= Simplified Acquisition Procedures =

Simplified Acquisition Procedures (SAP) are a set of streamlined procedures for government procurement in the United States that reduce the administrative burden of awarding procurements below a value known as the simplified acquisition threshold, which, as of 2023, is $250,000. The procedures are described in .

== Procedure ==
SAP allows informal quoting and competition procedures for simple, small-dollar-value purchases. For example, quotes may be submitted in oral rather than written form, and quoted prices may be directly compared by contracting officers rather than by conducting negotiations. Items commonly purchased through this program include "office supplies, computer software, and grounds keeping services". Also, the winner may be chosen directly by a contracting officer rather than a source selection team. SAP purchases between the micro-purchase threshold and the SAT threshold must be set aside for small businesses. Acquisitions under SAT/SAP can be sole-sourced under certain thresholds and are often not publicly posted. Additionally, over 100 regulations were made inapplicable to SAP purchases, as these provided a large barrier to entry for new vendors.

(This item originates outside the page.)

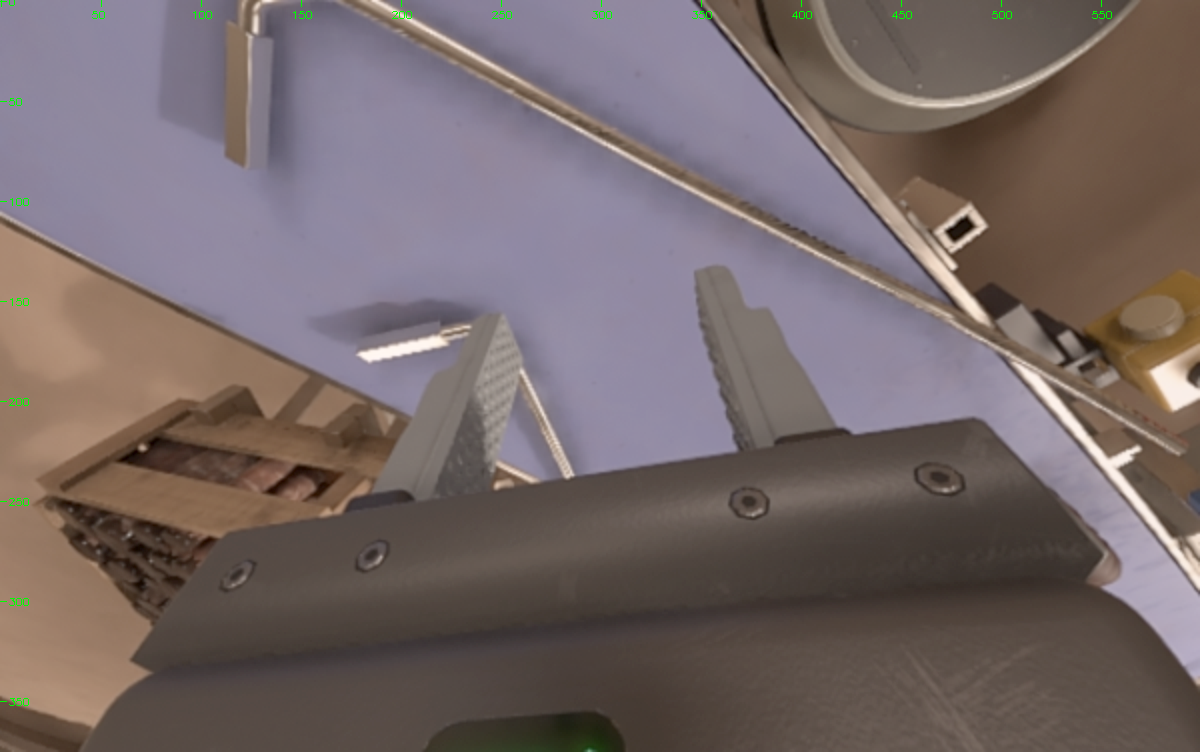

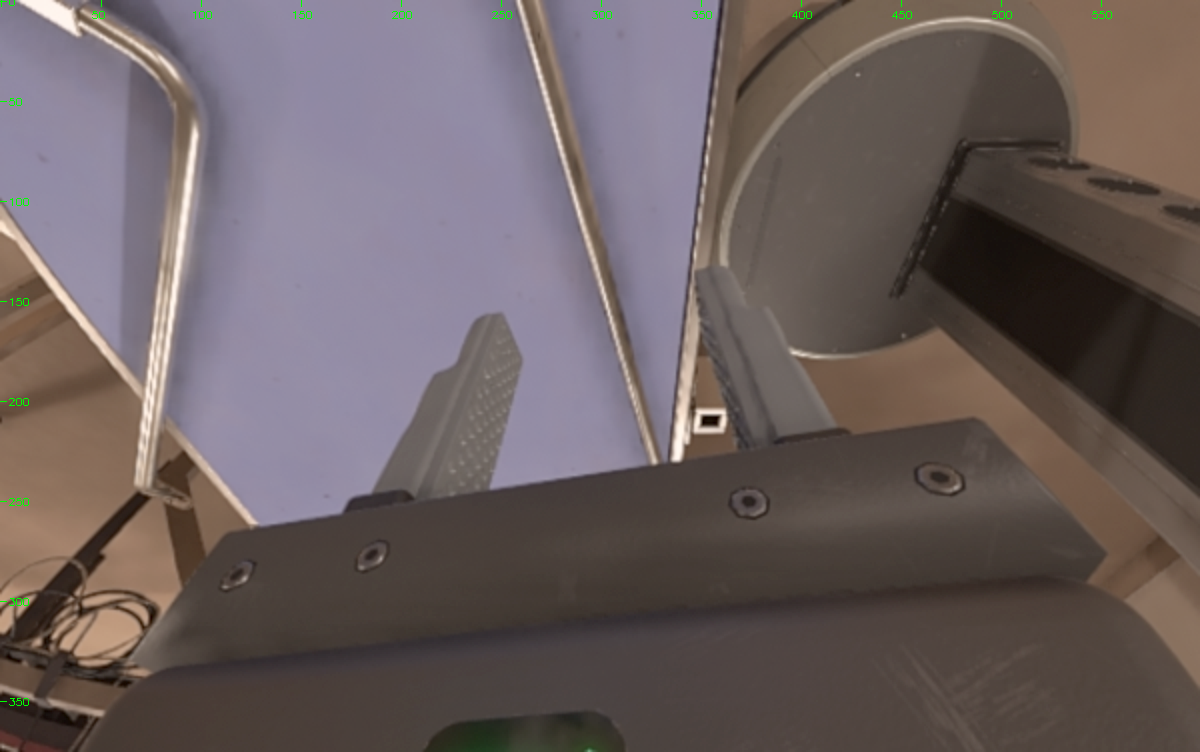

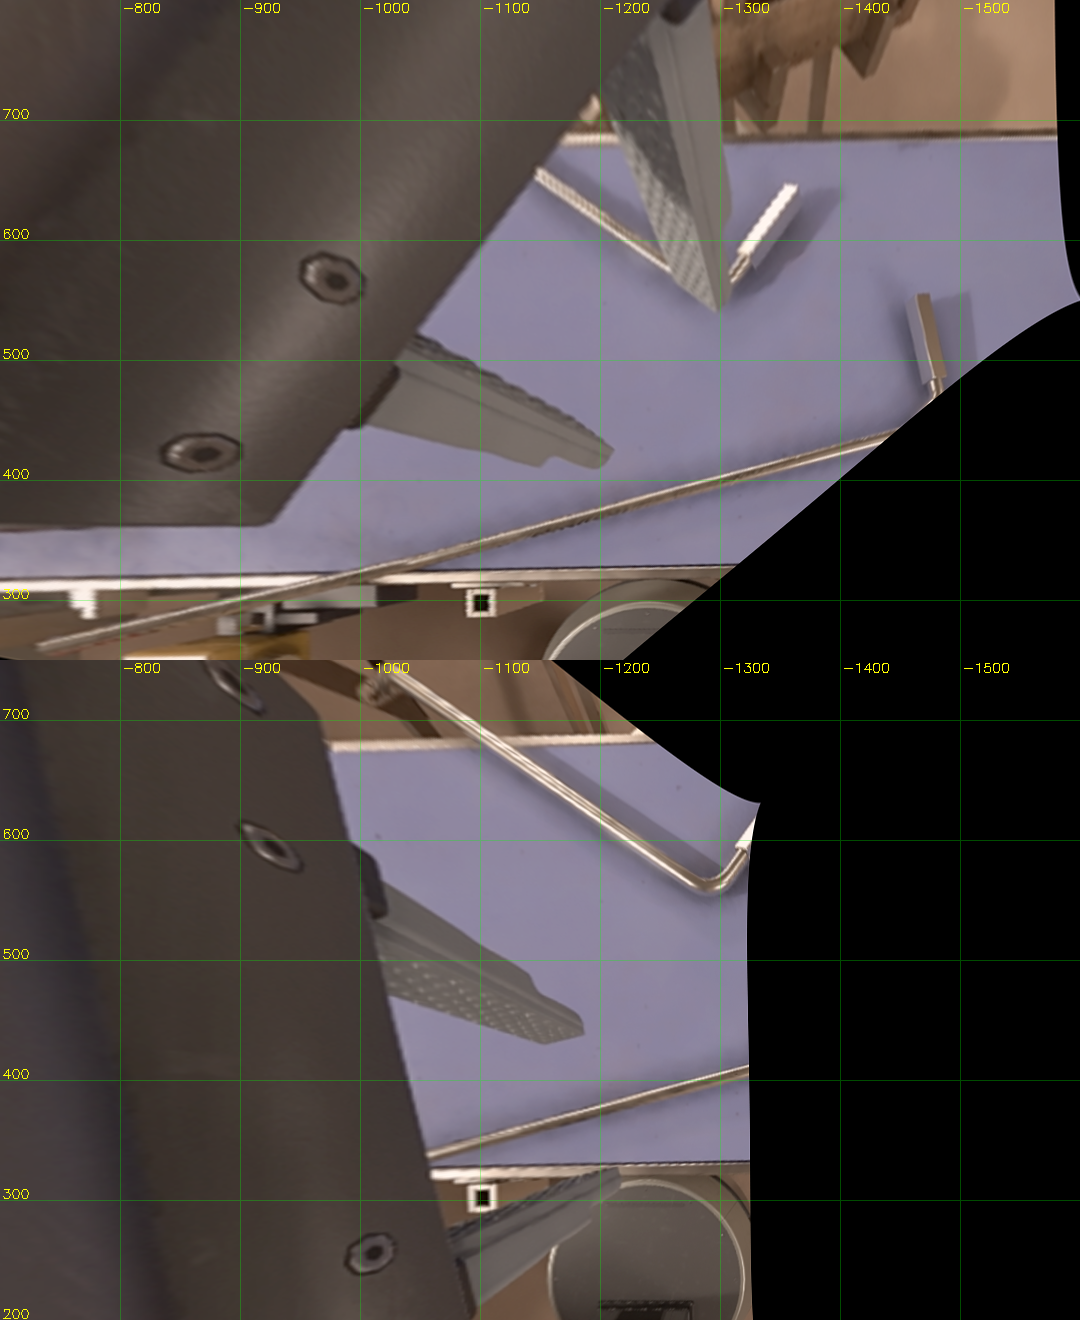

As of 2023, the threshold for SAP is $250,000; acquisitions under this amount must use SAP, with certain exceptions. The procedures may also be used for certain commercially available items acquisitions that do not exceed a higher threshold of $7 million, although these purchases require extra scrutiny including performing market research. For the Department of Defense the threshold is higher for acquisitions "to support a contingency operation or defense against or recovery from nuclear, biological, chemical, or radiological attack". Below the micro-purchase threshold, generally $10,000, purchases may be awarded in the absence of competitive quotes "if the contracting officer or designated official considers the price to be reasonable", and use of a Government Purchase Card is preferred.

== History ==
SAP was authorized by the Federal Acquisition Streamlining Act of 1994 (FASA), and expanded by the Federal Acquisition Reform Act of 1996. The procedures were developed in the context of the National Partnership for Reinventing Government, an initiative of the Clinton administration to increase government efficiency that began in 1993. This was part of a push to reduce costs and development time by favoring commercially available products instead of ones custom-designed to unique specifications. Vice President Al Gore had advocated for acquisition reform by appearing on the Late Show with David Letterman and smashed a government-acquired ashtray to demonstrate a regulation that glass ashtrays must not break into more than 35 shards of glass when broken over a maple plank.

SAP funding has grown even while total federal contracting expenditures have fallen, hitting a 10-year peak in 2016. As part of the National Defense Authorization Act for Fiscal Year 2017, the Department of Defense's ability to use SAP was expanded.